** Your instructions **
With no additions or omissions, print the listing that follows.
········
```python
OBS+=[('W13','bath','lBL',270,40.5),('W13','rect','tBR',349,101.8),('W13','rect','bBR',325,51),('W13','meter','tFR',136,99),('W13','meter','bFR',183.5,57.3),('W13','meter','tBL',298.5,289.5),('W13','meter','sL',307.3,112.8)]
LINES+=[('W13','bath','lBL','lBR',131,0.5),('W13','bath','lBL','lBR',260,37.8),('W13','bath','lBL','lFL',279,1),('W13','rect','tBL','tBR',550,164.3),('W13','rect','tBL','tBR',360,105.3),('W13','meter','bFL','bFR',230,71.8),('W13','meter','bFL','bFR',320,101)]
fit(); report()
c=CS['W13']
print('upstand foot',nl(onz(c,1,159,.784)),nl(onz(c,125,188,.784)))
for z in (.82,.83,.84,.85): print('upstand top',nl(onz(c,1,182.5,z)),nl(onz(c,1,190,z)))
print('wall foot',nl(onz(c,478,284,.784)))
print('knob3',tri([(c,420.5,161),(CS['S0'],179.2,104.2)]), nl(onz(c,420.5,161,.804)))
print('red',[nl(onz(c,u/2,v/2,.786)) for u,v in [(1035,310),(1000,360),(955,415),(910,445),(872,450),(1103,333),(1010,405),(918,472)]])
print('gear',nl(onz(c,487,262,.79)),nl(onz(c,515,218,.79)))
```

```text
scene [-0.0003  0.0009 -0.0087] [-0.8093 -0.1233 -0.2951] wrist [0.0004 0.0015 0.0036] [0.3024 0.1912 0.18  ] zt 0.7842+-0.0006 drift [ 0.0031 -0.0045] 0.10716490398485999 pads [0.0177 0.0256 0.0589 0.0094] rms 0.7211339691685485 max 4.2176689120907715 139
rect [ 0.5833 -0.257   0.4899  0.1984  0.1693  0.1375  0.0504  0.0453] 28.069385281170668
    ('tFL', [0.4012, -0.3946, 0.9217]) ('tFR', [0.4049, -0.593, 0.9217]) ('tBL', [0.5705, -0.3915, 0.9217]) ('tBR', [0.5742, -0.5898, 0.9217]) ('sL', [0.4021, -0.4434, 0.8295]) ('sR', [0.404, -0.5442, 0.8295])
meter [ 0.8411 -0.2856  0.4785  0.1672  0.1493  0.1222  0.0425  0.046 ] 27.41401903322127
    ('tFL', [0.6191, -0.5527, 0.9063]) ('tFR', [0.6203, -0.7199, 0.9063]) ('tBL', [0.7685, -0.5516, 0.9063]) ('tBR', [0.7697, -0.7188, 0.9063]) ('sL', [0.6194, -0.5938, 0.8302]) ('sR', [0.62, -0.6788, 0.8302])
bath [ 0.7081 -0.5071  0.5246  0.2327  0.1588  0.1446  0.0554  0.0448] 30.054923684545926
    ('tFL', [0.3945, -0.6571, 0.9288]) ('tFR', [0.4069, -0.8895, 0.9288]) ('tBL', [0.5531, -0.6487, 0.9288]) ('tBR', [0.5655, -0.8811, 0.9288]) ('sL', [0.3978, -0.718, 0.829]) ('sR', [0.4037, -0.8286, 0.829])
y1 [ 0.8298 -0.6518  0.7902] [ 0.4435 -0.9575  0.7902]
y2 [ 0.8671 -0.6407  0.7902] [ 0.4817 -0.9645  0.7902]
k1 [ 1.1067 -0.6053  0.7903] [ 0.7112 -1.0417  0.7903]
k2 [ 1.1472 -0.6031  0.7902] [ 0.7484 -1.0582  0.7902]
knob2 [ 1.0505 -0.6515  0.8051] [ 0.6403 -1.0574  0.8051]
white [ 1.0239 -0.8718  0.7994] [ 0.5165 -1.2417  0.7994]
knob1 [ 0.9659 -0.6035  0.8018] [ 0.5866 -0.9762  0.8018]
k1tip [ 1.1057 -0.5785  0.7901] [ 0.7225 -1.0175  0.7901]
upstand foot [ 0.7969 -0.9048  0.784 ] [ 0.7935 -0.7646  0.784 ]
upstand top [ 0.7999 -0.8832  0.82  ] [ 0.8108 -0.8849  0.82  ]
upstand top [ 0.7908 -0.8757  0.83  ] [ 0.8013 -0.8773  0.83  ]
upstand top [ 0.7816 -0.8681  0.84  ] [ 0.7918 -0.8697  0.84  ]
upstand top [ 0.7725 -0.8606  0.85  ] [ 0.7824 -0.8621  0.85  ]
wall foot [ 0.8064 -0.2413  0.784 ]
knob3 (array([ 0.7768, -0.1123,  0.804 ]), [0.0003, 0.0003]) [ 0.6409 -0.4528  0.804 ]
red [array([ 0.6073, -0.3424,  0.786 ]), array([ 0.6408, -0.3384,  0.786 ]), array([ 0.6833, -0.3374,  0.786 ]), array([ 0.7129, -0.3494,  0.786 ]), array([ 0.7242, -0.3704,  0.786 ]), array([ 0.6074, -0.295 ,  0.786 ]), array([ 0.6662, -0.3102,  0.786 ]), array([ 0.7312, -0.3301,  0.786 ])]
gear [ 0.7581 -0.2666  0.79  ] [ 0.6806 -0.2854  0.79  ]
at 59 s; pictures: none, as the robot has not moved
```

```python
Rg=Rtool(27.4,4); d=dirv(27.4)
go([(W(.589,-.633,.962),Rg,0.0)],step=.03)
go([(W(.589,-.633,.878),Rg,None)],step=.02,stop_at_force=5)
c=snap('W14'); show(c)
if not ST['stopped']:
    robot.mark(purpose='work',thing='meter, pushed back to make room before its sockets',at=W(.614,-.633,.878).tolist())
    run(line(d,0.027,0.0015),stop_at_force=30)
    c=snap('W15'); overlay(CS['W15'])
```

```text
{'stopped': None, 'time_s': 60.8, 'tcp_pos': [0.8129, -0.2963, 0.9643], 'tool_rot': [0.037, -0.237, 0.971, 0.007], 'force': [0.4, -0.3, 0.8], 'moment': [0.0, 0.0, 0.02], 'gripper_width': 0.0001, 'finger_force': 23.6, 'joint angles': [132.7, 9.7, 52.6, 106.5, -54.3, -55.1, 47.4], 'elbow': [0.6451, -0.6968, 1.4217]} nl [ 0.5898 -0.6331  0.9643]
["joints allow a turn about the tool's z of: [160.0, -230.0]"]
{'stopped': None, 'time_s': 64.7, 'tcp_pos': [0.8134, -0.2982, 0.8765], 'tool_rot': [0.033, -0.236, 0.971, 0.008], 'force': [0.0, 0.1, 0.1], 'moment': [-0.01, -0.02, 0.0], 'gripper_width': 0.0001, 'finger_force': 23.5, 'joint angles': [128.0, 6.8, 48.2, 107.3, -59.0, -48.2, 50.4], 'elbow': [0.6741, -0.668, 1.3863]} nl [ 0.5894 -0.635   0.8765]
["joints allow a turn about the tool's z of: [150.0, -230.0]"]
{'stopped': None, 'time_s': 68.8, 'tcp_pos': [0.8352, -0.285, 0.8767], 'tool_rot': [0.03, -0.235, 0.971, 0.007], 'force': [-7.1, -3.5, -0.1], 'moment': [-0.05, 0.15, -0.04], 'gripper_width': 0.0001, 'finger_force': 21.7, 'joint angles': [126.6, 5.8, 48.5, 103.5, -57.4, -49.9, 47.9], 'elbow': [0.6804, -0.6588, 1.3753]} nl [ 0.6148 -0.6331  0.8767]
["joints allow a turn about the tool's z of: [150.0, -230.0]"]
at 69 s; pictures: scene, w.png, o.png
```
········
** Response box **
```python
OBS+=[('W13','bath','lBL',270,40.5),('W13','rect','tBR',349,101.8),('W13','rect','bBR',325,51),('W13','meter','tFR',136,99),('W13','meter','bFR',183.5,57.3),('W13','meter','tBL',298.5,289.5),('W13','meter','sL',307.3,112.8)]
LINES+=[('W13','bath','lBL','lBR',131,0.5),('W13','bath','lBL','lBR',260,37.8),('W13','bath','lBL','lFL',279,1),('W13','rect','tBL','tBR',550,164.3),('W13','rect','tBL','tBR',360,105.3),('W13','meter','bFL','bFR',230,71.8),('W13','meter','bFL','bFR',320,101)]
fit(); report()
c=CS['W13']
print('upstand foot',nl(onz(c,1,159,.784)),nl(onz(c,125,188,.784)))
for z in (.82,.83,.84,.85): print('upstand top',nl(onz(c,1,182.5,z)),nl(onz(c,1,190,z)))
print('wall foot',nl(onz(c,478,284,.784)))
print('knob3',tri([(c,420.5,161),(CS['S0'],179.2,104.2)]), nl(onz(c,420.5,161,.804)))
print('red',[nl(onz(c,u/2,v/2,.786)) for u,v in [(1035,310),(1000,360),(955,415),(910,445),(872,450),(1103,333),(1010,405),(918,472)]])
print('gear',nl(onz(c,487,262,.79)),nl(onz(c,515,218,.79)))
```

```text
scene [-0.0003  0.0009 -0.0087] [-0.8093 -0.1233 -0.2951] wrist [0.0004 0.0015 0.0036] [0.3024 0.1912 0.18  ] zt 0.7842+-0.0006 drift [ 0.0031 -0.0045] 0.10716490398485999 pads [0.0177 0.0256 0.0589 0.0094] rms 0.7211339691685485 max 4.2176689120907715 139
rect [ 0.5833 -0.257   0.4899  0.1984  0.1693  0.1375  0.0504  0.0453] 28.069385281170668
    ('tFL', [0.4012, -0.3946, 0.9217]) ('tFR', [0.4049, -0.593, 0.9217]) ('tBL', [0.5705, -0.3915, 0.9217]) ('tBR', [0.5742, -0.5898, 0.9217]) ('sL', [0.4021, -0.4434, 0.8295]) ('sR', [0.404, -0.5442, 0.8295])
meter [ 0.8411 -0.2856  0.4785  0.1672  0.1493  0.1222  0.0425  0.046 ] 27.41401903322127
    ('tFL', [0.6191, -0.5527, 0.9063]) ('tFR', [0.6203, -0.7199, 0.9063]) ('tBL', [0.7685, -0.5516, 0.9063]) ('tBR', [0.7697, -0.7188, 0.9063]) ('sL', [0.6194, -0.5938, 0.8302]) ('sR', [0.62, -0.6788, 0.8302])
bath [ 0.7081 -0.5071  0.5246  0.2327  0.1588  0.1446  0.0554  0.0448] 30.054923684545926
    ('tFL', [0.3945, -0.6571, 0.9288]) ('tFR', [0.4069, -0.8895, 0.9288]) ('tBL', [0.5531, -0.6487, 0.9288]) ('tBR', [0.5655, -0.8811, 0.9288]) ('sL', [0.3978, -0.718, 0.829]) ('sR', [0.4037, -0.8286, 0.829])
y1 [ 0.8298 -0.6518  0.7902] [ 0.4435 -0.9575  0.7902]
y2 [ 0.8671 -0.6407  0.7902] [ 0.4817 -0.9645  0.7902]
k1 [ 1.1067 -0.6053  0.7903] [ 0.7112 -1.0417  0.7903]
k2 [ 1.1472 -0.6031  0.7902] [ 0.7484 -1.0582  0.7902]
knob2 [ 1.0505 -0.6515  0.8051] [ 0.6403 -1.0574  0.8051]
white [ 1.0239 -0.8718  0.7994] [ 0.5165 -1.2417  0.7994]
knob1 [ 0.9659 -0.6035  0.8018] [ 0.5866 -0.9762  0.8018]
k1tip [ 1.1057 -0.5785  0.7901] [ 0.7225 -1.0175  0.7901]
upstand foot [ 0.7969 -0.9048  0.784 ] [ 0.7935 -0.7646  0.784 ]
upstand top [ 0.7999 -0.8832  0.82  ] [ 0.8108 -0.8849  0.82  ]
upstand top [ 0.7908 -0.8757  0.83  ] [ 0.8013 -0.8773  0.83  ]
upstand top [ 0.7816 -0.8681  0.84  ] [ 0.7918 -0.8697  0.84  ]
upstand top [ 0.7725 -0.8606  0.85  ] [ 0.7824 -0.8621  0.85  ]
wall foot [ 0.8064 -0.2413  0.784 ]
knob3 (array([ 0.7768, -0.1123,  0.804 ]), [0.0003, 0.0003]) [ 0.6409 -0.4528  0.804 ]
red [array([ 0.6073, -0.3424,  0.786 ]), array([ 0.6408, -0.3384,  0.786 ]), array([ 0.6833, -0.3374,  0.786 ]), array([ 0.7129, -0.3494,  0.786 ]), array([ 0.7242, -0.3704,  0.786 ]), array([ 0.6074, -0.295 ,  0.786 ]), array([ 0.6662, -0.3102,  0.786 ]), array([ 0.7312, -0.3301,  0.786 ])]
gear [ 0.7581 -0.2666  0.79  ] [ 0.6806 -0.2854  0.79  ]
at 59 s; pictures: none, as the robot has not moved
```

```python
Rg=Rtool(27.4,4); d=dirv(27.4)
go([(W(.589,-.633,.962),Rg,0.0)],step=.03)
go([(W(.589,-.633,.878),Rg,None)],step=.02,stop_at_force=5)
c=snap('W14'); show(c)
if not ST['stopped']:
    robot.mark(purpose='work',thing='meter, pushed back to make room before its sockets',at=W(.614,-.633,.878).tolist())
    run(line(d,0.027,0.0015),stop_at_force=30)
    c=snap('W15'); overlay(CS['W15'])
```

```text
{'stopped': None, 'time_s': 60.8, 'tcp_pos': [0.8129, -0.2963, 0.9643], 'tool_rot': [0.037, -0.237, 0.971, 0.007], 'force': [0.4, -0.3, 0.8], 'moment': [0.0, 0.0, 0.02], 'gripper_width': 0.0001, 'finger_force': 23.6, 'joint angles': [132.7, 9.7, 52.6, 106.5, -54.3, -55.1, 47.4], 'elbow': [0.6451, -0.6968, 1.4217]} nl [ 0.5898 -0.6331  0.9643]
["joints allow a turn about the tool's z of: [160.0, -230.0]"]
{'stopped': None, 'time_s': 64.7, 'tcp_pos': [0.8134, -0.2982, 0.8765], 'tool_rot': [0.033, -0.236, 0.971, 0.008], 'force': [0.0, 0.1, 0.1], 'moment': [-0.01, -0.02, 0.0], 'gripper_width': 0.0001, 'finger_force': 23.5, 'joint angles': [128.0, 6.8, 48.2, 107.3, -59.0, -48.2, 50.4], 'elbow': [0.6741, -0.668, 1.3863]} nl [ 0.5894 -0.635   0.8765]
["joints allow a turn about the tool's z of: [150.0, -230.0]"]
{'stopped': None, 'time_s': 68.8, 'tcp_pos': [0.8352, -0.285, 0.8767], 'tool_rot': [0.03, -0.235, 0.971, 0.007], 'force': [-7.1, -3.5, -0.1], 'moment': [-0.05, 0.15, -0.04], 'gripper_width': 0.0001, 'finger_force': 21.7, 'joint angles': [126.6, 5.8, 48.5, 103.5, -57.4, -49.9, 47.9], 'elbow': [0.6804, -0.6588, 1.3753]} nl [ 0.6148 -0.6331  0.8767]
["joints allow a turn about the tool's z of: [150.0, -230.0]"]
at 69 s; pictures: scene, w.png, o.png
```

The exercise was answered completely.